Уже, когда он выходил, Джордано внезапно спросил: «Это правда, что вы отказались от должности генерала ордена, чтобы оставаться моим исповедником?».
Джованни обернулся, и посмотрел ему прямо в глаза: «В моем ордене, синьор Джордано, влияние измеряется не чинами, а скорее наоборот — скромностью».
Заключенный помолчал, и, отведя взгляд, вздохнув, добавил: «Это ведь будет на Площади Цветов, да? В последний раз я там был больше двадцати лет назад, — он горько рассмеялся, — по более приятному поводу.
— Простите, пожалуйста, — почти неслышно сказал Джованни и закрыл за собой дверь камеры.
— Никогда не любил монастырские завтраки, — Хосе потянулся за кувшином с водой.
«Надеюсь, в Гоа тебе разрешат жить отдельно, ты все-таки туда едешь с инспекцией, так сказать. Если у нас будет своя кухня, я тебя буду кормить так, как здесь, — он обвел рукой простую келью, — им и не снилось.
— Посмотрим, — Джованни потрепал юношу по черным, прямым волосам. «Ну что, тебя можно поздравить, магистр Болонского Университета?».
— Это ерунда, — отмахнулся Хосе, — главное — впереди. Во-первых, я хочу как следует, изучить восточные болезни, труд Гарсии де Орта далеко не полон, и, раз уж мы будем там — разобраться в местных способах диагностики и лечения. Ты знаешь, ведь большинство наших методов мы позаимствовали у арабских врачей, так почему бы не сделать то же самое по отношению к врачам индийским? Или, — юноша усмехнулся, — ты меня за это сожжешь?
— Не говори ерунды, — сердито сказал Джованни, намазывая мед на кусок хлеба. «И ты, пожалуйста, осторожней там, я тебя очень прошу. Ты же знаешь, у нас много дураков, особенно там, — он махнул рукой куда-то вдаль, — куда отправляется всякая ретивая молодежь. А я не всегда смогу быть рядом.
— Ну, — небрежно заметил Хосе, — вы же разрешили нам изучать анатомию на трупах, прошли те времена, когда врачи покупали тела казненных или оскверняли свежие могилы. Так что видишь, — он подпер кулаком подбородок, — вы тоже не стоите на месте. Ты ешь, папа, — внезапно, нежно, — добавил юноша, — тебе сегодня целый день на ногах быть. Пожалуйста».
«Как он похож на Мендеса, — подумал Джованни, — одно лицо. Только волосы материнские».
Он улыбнулся, и ответил: «Ну, давай, постараюсь. Хотя, как сам понимаешь, не очень хочется».
— А вы можете не жечь людей? — тихо спросил Хосе. «Ты прости, конечно, что я опять об этом…

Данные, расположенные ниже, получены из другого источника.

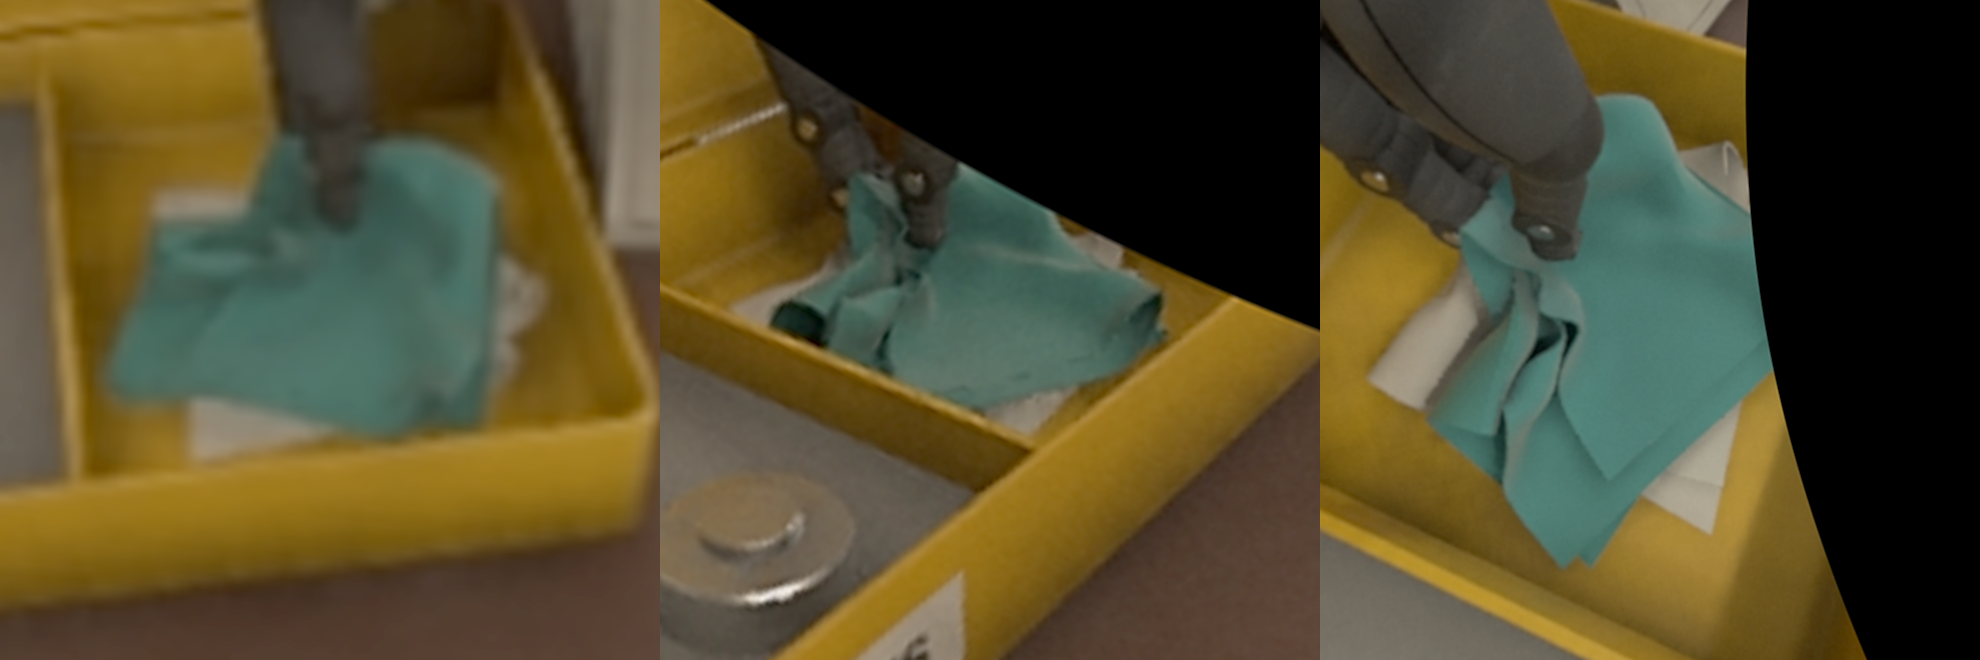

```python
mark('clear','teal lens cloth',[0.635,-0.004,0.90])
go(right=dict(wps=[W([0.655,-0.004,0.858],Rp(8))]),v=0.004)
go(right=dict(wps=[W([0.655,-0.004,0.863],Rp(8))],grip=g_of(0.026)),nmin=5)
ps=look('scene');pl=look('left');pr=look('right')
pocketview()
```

Джованни услышал звук колокола и поднялся: «Давай, сыночек, вечером встретимся. А это, — он пожал плечами, — ты же знаешь, в церкви есть разные люди, и не всегда я согласен с тем, что они делают».
Хосе вздохнул, и, встав, на мгновение прижался щекой к его сутане — от отца пахло, как обычно — немного воском, немного — его бальзамом для умывания, — кедр и какие — то травы.
Юноша нашел сильные, теплые пальцы, и пожал их — крепко.
— Прекрасный вид, — золотоволосый мужчина в изящном камзоле и отделанной кружевами рубашке, налив себе вина, взглянул на Кампо деи Фьори, что лежала перед его глазами.
«Смотрите, столб — как на ладони, мы ничего не пропустим».
— Да, синьору Франческо повезло с комнатами, — отозвался его собеседник, — обычно такие балконы снимают загодя. Видите, месье Матье, — итальянец обвел рукой дома, выходящие на площадь, — яблоку негде упасть, хотя до казни еще час, а все уже забито.